In 1878, there was no state Sunday law, and Act 84 of 1878 delegated to police juries the power to penalize the conduct of a legitimate business.

Act No. 205 of 1908 is an amendment to Act 178 of 1904,- empowering municipal corporations to adopt ordinances declaring certain persons vagrants, etc. The amendment of 1908 was made for the purpose of including police juries, and is a general grant of power to both municipal corporations and police juries to adopt ordinances declaring and punishing the offense of vagrancy as defined by the statute. Vagrancy has been a state offense since 1855, and is denounced by section 3877 et seq. of the Revised Statutes of 1870. The power to arrest and punish vagrants and suspicious persons is usually conferred on all municipalities. This power was recognized and enforced in the case of City of Shreveport v. Bowen, 116 La. 522, 40 South. 859.

In State v. Harper, 42 La. Ann. 312, 7 South. 446, the police jury of Lincoln parish had not only passed an ordinance prohibiting retail sales of intoxicating liquors, but providing penalties for the violation of the ordinance. The court ruled that the power to affix such penalties had not been delegated by the statute, and, referring to the Baum Case, said:

“The act delegated full and plenary power to the police juries to make regulations for the sale of, or a prohibition of the sale of, intoxicating liquors on Sunday, and it was made an offense against tne state for a violation of the ordinance passed in pursuance of said act.” (Italics ours.)

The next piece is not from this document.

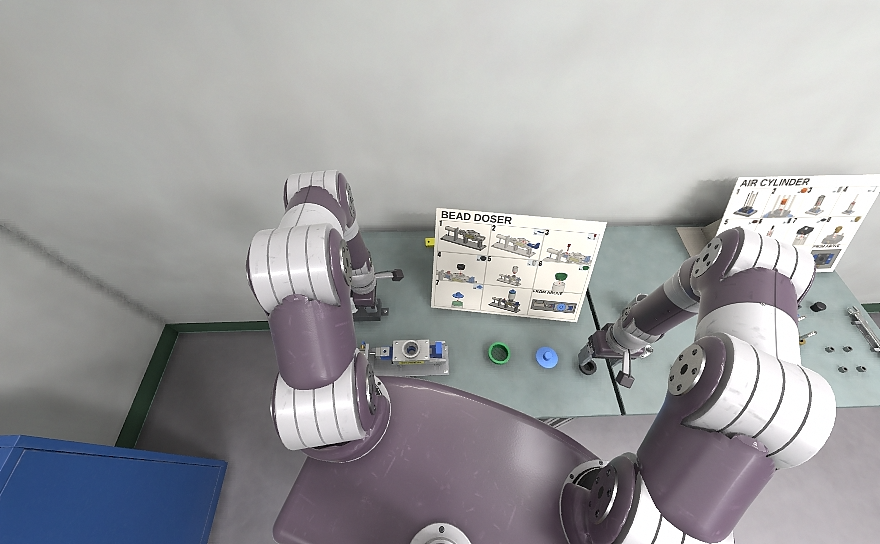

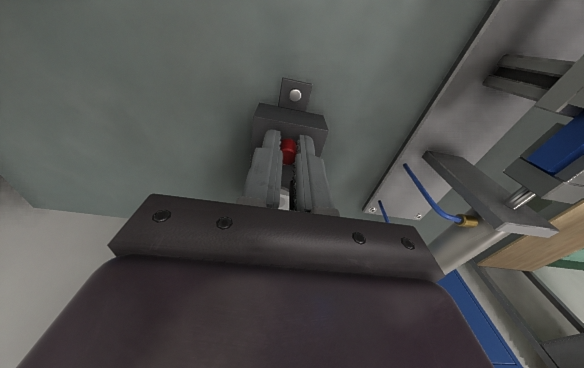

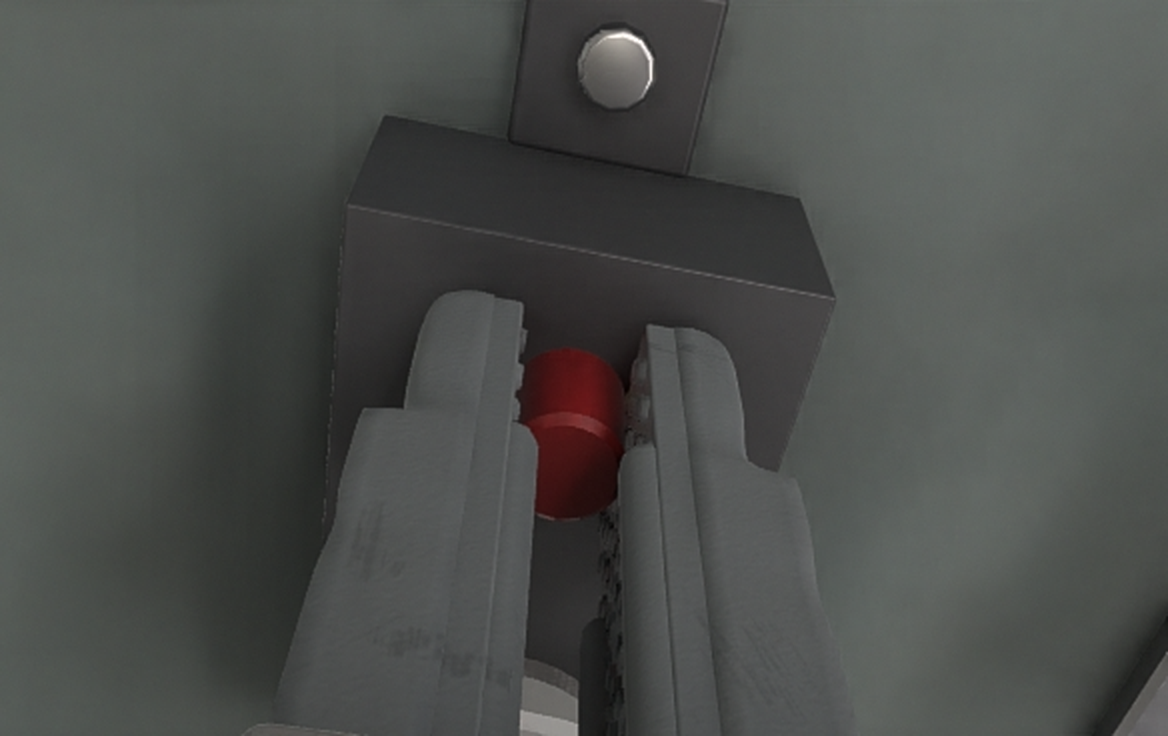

Act 84 of 1878, thus construed, was an unwarranted delegation of legislative power to police juries. In the Harper Case the court further said:

“We do not intimate that the police juries are without power to enforce penalties for violation of ordinances passed in pursuance of the *1019authority vested in them for local police purposes.”

Act No. 205 of 1908 empowers police juries to pass ordinances declaring certain classes of persons to be vagrants, and punishing them by a fine of not less than $10 nor more than $30, or by an imprisonment of not less than 10 days nor more than 30 days in the municipal or parish jails, or both, at the discretion of the court. The act further provides that prosecutions shall be conducted in the same manner as prosecutions for violations of municipal and parochial ordinances.

The difference between the provisions of Act 84 of 1878 and Act 205 of 1908 are so radical that the Baum and Harper Cases have no application. The sole question is whether the Legislature had the constitutional power to pass Act 205 of 1908.

[2] Defendant’s counsel cites Cooley in support of the .maxim that “legislative power must not be delegated.” This maxim, like all general propositions, has its exceptions—

“and is to be understood in the light of immemorial practice of this country and England, which always has recognized the propriety and policy of vesting municipal organizations with certain powers of local regulation, in respect to which the parties immediately interested may fairly be supposed more competent, to judge of their needs, than any central authority.” Cooley on Limitations, p. 138 (6th Ed.).

The delegations of legislative power to municipal corporations and other political subdivisions by the statutes of this state are too numerous to mention. A parish, like a city or town, is a subdivision for the purpose of local government. Both derive their powers from the Legislature. The question what police powers shall be conferred on the parish, or the city or town, is one exclusively for the determination of the Legislature. ’

If vagrancy be a nuisance in the city of Shreveport, it is no less a nuisance in other parts of the parish of Caddo.

Our conclusion is that Act No. 205 of 1908 is not violative of the Constitution of the state.

We note that Act No. 315 of 1908 authorizes police juries to enforce their ordinances by process of indictment or information, or by fine or forfeiture to be collected by civil proceedings before any court of competent jurisdiction.

It is therefore ordered that the judgment appealed from be reversed; and it is now ordered that this case be remanded, with instructions to the judge a quo to overrule defendant’s motion to quash, and for further proceedings according to law.